People with celiac disease

Celiac disease is an autoimmune disorder that damages the small intestine's lining. When people with celiac disease eat gluten, it triggers an immune response in their small intestine, that over time, can damage the organ's lining and reduce people's ability to absorb nutrients from food.

Symptoms of celiac disease include: 

  • Mouth ulcers 

  • Diarrhea 

  • Headaches 

  • Bloating 

  • Abdominal pain 

  • Gas

There is currently no cure for celiac disease. The only known treatment is a lifelong gluten-free diet. 

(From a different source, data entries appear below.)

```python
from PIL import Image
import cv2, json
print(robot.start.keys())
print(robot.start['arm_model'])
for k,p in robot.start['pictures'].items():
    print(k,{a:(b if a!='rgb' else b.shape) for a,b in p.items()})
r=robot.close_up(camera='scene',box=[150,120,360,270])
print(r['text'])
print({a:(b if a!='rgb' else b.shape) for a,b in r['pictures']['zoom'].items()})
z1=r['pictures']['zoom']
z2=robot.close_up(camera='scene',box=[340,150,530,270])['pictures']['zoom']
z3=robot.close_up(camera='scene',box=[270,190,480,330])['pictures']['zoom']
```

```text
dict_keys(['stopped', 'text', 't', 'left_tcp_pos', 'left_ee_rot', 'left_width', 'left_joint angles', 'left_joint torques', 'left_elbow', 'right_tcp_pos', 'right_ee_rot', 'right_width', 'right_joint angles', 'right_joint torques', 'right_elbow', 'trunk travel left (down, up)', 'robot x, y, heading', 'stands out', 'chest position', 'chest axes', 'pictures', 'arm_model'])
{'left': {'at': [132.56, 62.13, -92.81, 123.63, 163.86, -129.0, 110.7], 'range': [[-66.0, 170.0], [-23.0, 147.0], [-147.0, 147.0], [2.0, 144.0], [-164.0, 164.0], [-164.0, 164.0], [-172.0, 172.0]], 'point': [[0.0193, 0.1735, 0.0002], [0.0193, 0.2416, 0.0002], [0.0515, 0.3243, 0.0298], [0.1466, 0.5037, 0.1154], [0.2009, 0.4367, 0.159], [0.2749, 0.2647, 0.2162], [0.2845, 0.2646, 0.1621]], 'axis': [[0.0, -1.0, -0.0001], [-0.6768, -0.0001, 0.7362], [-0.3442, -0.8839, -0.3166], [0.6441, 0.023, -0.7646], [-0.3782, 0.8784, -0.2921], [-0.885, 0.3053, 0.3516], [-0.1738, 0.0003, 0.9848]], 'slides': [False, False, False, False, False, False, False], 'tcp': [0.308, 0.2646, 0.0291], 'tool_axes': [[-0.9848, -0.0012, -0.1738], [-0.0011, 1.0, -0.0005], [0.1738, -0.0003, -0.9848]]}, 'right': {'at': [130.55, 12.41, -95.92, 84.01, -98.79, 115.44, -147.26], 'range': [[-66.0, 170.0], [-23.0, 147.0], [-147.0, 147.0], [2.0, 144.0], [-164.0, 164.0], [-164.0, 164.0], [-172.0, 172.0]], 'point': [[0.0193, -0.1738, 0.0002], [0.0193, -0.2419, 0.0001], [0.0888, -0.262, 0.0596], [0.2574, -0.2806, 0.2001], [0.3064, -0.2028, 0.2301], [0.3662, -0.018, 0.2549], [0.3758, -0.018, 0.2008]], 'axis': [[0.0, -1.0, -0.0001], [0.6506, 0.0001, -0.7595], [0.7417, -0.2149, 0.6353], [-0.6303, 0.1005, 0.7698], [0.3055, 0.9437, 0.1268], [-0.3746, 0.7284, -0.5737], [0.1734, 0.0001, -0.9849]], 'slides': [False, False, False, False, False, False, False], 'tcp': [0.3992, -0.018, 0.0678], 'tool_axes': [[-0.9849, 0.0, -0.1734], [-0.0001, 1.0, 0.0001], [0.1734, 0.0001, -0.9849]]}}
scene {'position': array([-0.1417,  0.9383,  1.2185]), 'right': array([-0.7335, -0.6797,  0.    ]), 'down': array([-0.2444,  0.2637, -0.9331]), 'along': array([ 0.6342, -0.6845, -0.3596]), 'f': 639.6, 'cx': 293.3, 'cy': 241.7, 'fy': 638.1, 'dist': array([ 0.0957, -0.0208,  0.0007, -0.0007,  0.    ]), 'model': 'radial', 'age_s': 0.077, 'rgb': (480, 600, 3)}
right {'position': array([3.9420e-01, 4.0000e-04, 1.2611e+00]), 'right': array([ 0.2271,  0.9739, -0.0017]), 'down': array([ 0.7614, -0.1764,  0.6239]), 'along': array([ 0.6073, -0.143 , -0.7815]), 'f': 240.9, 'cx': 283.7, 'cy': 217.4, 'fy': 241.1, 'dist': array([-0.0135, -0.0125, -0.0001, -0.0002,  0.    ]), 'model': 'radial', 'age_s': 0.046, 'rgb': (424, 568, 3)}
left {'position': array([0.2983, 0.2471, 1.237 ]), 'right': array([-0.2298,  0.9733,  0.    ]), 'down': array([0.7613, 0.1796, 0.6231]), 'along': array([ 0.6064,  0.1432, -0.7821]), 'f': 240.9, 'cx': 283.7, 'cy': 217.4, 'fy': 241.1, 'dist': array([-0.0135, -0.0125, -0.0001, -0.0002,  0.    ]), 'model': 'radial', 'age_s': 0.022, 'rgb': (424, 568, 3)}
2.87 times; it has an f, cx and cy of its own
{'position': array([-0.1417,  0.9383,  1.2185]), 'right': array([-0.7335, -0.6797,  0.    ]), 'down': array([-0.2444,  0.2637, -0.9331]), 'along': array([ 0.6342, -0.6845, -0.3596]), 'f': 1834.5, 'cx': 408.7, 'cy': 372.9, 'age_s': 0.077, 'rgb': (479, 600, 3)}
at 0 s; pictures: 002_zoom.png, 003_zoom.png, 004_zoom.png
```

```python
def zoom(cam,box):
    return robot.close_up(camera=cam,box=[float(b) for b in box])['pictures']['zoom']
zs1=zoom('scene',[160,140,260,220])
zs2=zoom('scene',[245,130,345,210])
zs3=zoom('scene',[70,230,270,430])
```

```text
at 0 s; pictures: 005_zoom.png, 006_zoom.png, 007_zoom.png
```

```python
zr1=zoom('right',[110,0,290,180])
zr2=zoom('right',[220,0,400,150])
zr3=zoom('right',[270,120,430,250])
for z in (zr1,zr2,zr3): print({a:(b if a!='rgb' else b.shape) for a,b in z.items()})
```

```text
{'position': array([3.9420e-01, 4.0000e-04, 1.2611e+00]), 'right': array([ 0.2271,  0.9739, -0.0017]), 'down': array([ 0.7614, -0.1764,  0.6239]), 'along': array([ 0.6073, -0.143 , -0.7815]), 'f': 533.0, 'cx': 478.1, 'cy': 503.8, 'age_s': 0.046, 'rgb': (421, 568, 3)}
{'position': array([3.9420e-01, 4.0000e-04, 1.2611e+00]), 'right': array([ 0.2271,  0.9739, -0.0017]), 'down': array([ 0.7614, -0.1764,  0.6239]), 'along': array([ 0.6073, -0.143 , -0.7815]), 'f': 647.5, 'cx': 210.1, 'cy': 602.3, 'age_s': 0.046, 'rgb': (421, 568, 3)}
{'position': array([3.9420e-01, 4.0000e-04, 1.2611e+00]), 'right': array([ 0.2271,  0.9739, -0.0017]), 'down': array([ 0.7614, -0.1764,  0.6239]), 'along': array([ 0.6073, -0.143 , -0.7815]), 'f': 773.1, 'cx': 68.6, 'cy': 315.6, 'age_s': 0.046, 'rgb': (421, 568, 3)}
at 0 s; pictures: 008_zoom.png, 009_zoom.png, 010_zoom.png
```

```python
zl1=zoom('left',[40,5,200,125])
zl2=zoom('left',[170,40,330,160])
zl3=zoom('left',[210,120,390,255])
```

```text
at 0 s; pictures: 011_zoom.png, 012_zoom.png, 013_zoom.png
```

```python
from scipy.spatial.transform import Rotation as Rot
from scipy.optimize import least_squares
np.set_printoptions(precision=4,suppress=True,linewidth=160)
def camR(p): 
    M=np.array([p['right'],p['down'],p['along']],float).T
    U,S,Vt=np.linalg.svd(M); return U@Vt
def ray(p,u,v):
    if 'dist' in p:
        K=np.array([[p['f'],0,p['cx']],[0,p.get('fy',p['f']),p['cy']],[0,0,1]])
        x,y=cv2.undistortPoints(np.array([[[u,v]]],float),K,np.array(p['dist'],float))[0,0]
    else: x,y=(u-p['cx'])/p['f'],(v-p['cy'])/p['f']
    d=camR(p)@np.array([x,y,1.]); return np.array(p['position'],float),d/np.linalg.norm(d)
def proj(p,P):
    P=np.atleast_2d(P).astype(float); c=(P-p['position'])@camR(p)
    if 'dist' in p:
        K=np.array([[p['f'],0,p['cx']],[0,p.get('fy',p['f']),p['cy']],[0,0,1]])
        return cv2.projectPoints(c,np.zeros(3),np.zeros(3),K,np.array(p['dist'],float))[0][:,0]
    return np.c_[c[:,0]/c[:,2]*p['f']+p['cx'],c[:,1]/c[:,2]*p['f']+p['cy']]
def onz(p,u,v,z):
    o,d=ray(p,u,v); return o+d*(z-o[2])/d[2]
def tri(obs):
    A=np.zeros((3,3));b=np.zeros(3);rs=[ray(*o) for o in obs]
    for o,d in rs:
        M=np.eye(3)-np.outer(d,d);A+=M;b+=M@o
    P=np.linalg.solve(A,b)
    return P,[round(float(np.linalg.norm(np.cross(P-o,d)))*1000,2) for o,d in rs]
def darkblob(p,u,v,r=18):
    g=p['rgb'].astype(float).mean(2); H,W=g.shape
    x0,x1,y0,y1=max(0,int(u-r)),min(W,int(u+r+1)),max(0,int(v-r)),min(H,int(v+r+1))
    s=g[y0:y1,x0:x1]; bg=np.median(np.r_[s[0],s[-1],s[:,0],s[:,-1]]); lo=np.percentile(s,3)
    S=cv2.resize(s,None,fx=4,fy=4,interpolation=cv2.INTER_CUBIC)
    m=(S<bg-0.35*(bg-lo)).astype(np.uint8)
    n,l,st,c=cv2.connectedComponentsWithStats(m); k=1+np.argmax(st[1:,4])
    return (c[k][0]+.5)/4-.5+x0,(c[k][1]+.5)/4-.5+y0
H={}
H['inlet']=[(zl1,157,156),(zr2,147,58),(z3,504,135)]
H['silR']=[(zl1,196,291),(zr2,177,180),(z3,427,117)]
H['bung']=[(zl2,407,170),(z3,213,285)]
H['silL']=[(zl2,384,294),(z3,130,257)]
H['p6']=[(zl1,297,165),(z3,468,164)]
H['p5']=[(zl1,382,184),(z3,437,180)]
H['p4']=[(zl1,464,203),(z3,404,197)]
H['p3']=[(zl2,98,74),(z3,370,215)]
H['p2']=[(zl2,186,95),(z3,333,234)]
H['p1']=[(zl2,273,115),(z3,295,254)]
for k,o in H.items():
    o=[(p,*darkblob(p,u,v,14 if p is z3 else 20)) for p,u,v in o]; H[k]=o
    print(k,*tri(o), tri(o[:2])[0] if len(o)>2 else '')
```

People with dermatitis herpetiformis

Dermatitis herpetiformis is a condition that causes gluten to trigger a severe rash on the elbows, knees, head, buttocks, and torso. Most people with dermatitis herpetiformis will also experience the same small intestinal damage as those with celiac disease. 

However, unlike people with celiac disease, dermatitis herpetiformis patients might not experience digestive symptoms such as diarrhea, nausea, vomiting, or constipation.

A gluten-free diet is recommended to treat dermatitis herpetiformis, although medications can also help control symptoms in the short-term.

People with gluten sensitivity

Some people may experience a sensitivity to gluten that is distinct from celiac disease. Yet symptoms of gluten sensitivity can be similar to those of celiac disease, including:

  • Diarrhea

  • Bloating

  • Itchy skin

  • Weight loss

  • Constipation

However, unlike celiac disease, those with a gluten sensitivity will not experience damage to their small intestine. If you think you may have a gluten sensitivity, your doctor will most likely ask you to exclude certain foods from your diet, including those containing gluten, to diagnose the condition.

The bottom line 

For the average person, gluten is not bad for health. Evidence suggests that going gluten-free may actually reduce consumption of much-needed vitamins and minerals, and increase your intake of unhealthy fats and sugars. However, people with celiac disease, dermatitis herpetiformis, or gluten sensitivity should avoid gluten.